La Suisse, tout comme de nombreux pays industrialisés, fait face à une baisse significative de son taux de natalité. Malgré l’introduction de plusieurs mesures politiques pour encourager les naissances, telles que des primes de naissance, des allégements fiscaux ou encore des subventions pour les crèches, ces dispositifs n’ont eu qu’un impact limité.
Le sociologue Gert Stulp, spécialiste des sciences sociales, met en lumière un phénomène clé qui explique en grande partie cette tendance : l’écart de fertilité. Ce phénomène, couplé avec une série de facteurs sociétaux et économiques, rend difficile l’inversion de cette tendance, malgré les efforts gouvernementaux.
L’écart de fertilité : une réalité qui freine la natalité en Suisse
L’écart de fertilité est un facteur central dans la baisse du taux de natalité en Suisse. Gert Stulp le définit comme la différence entre le nombre d’enfants que les gens souhaitent avoir et le nombre qu’ils finissent par avoir. Selon les données de l’Office fédéral de la statistique, les Suisses souhaitent en moyenne avoir 1,84 enfant, mais le nombre réel d’enfants par femme est de seulement 1,29. Cette différence est significative et repose principalement sur des choix de vie et des contraintes extérieures.
Les principales raisons de cet écart sont liées à l’âge de la maternité. Les individus, en particulier les femmes, tendent à retarder la maternité pour des raisons professionnelles, économiques et sociales. Il est de plus en plus courant que les couples attendent de disposer d’une situation stable – une carrière épanouissante, un logement approprié et des ressources suffisantes – avant de fonder une famille. Cependant, plus la parentalité est repoussée, moins il reste de temps pour avoir plusieurs enfants, ce qui réduit le nombre d’enfants par famille.
En effet, de plus en plus de personnes se trouvent dans une situation où, bien qu’elles souhaitent fonder une famille nombreuse, les circonstances les obligent à en avoir moins. Stulp précise dans une interview accordé à Watson que ce phénomène n’est pas unique à la Suisse, mais se manifeste à l’échelle mondiale, avec des effets similaires observés dans des pays aussi divers que la Scandinavie et l’Amérique du Nord, où les conditions de vie sont pourtant considérées comme favorables à la famille. L’écart de fertilité semble être un facteur commun à la majorité des sociétés modernes, ce qui rend les politiques natalistes traditionnelles, comme les primes de naissance ou les crédits d’impôt, relativement inefficaces.

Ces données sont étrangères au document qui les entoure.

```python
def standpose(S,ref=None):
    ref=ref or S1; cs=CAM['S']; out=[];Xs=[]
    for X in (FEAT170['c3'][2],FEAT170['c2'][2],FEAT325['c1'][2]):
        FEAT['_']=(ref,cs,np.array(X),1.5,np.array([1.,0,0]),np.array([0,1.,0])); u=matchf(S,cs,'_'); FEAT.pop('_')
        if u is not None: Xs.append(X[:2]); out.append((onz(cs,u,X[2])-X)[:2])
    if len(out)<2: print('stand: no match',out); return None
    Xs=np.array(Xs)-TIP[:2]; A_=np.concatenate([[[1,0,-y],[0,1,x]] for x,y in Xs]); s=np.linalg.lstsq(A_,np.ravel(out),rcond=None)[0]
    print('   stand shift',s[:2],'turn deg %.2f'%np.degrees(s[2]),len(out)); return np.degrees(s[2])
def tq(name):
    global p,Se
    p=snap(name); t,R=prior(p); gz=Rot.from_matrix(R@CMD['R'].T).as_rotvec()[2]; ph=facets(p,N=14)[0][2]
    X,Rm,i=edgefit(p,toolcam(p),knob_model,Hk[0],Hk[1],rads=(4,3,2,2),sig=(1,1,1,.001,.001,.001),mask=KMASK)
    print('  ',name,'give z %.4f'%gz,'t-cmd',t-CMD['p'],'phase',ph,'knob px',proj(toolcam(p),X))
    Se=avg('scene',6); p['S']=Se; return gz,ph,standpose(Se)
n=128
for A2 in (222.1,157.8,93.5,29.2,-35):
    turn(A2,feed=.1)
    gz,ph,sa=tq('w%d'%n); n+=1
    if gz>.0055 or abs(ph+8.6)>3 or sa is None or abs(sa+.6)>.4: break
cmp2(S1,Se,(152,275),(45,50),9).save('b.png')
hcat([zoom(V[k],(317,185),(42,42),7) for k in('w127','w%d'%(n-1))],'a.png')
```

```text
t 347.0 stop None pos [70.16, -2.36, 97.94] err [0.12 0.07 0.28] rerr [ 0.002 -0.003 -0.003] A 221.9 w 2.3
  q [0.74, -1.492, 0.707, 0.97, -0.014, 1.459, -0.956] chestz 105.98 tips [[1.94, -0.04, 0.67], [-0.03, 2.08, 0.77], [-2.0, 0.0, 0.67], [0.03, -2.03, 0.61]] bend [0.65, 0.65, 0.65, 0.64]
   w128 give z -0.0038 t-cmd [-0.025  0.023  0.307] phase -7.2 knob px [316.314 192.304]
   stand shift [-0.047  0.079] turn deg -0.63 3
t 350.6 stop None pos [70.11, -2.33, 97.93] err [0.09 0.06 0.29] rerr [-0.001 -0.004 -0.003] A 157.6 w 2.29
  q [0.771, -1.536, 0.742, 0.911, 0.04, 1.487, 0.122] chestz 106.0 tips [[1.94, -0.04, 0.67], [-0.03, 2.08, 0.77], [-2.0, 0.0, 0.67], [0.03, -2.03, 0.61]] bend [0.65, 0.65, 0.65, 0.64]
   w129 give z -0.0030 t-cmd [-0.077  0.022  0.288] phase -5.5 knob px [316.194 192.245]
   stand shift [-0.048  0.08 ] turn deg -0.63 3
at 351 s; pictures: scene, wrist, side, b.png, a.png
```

Des politiques inefficaces : pourquoi les mesures ne suffisent pas
Depuis plusieurs années, la Suisse a mis en place des politiques pour encourager la natalité, telles que des aides financières pour les familles, la réduction des impôts pour les parents, ou encore des initiatives pour faciliter l’accès à la garde d’enfants. Pourtant, ces mesures ne permettent pas d’inverser la tendance. Selon Stulp, ces politiques visent souvent à encourager les gens à avoir un certain nombre d’enfants, mais elles échouent à aborder la véritable racine du problème : le moment où les gens décident de fonder une famille et les obstacles extérieurs qui retardent cette décision.
Des pays comme la Hongrie ou l’Italie ont tenté des approches telles que l’exemption fiscale pour les familles nombreuses, mais ces tentatives ont eu un effet très temporaire, voire nul, sur le taux de natalité. En Suisse, des études montrent que, même si les politiques de soutien aux familles sont efficaces à court terme, elles ne répondent pas aux véritables besoins des jeunes adultes. Stulp préconise des politiques qui aident les gens à fonder une famille plus tôt, en leur offrant un accès plus facile à un logement abordable et des emplois stables dès le début de leur vie professionnelle. Ces mesures permettraient de réduire le besoin de repousser la parentalité, en particulier pour les jeunes couples qui souhaitent avoir des enfants, mais qui sont contraints d’attendre en raison de la précarité économique ou de l’instabilité professionnelle.
Le sociologue souligne également que, malgré les efforts de certaines entreprises pour offrir des solutions comme le « social freezing » (la congélation d’ovocytes), cette approche ne résout qu’un aspect du problème. Elle peut offrir un soulagement à certaines femmes, mais n’est pas une solution à grande échelle. Le véritable problème réside dans la pression sociale et professionnelle qui conduit de nombreuses femmes à retarder leur projet parental, avec des conséquences directes sur leur fertilité.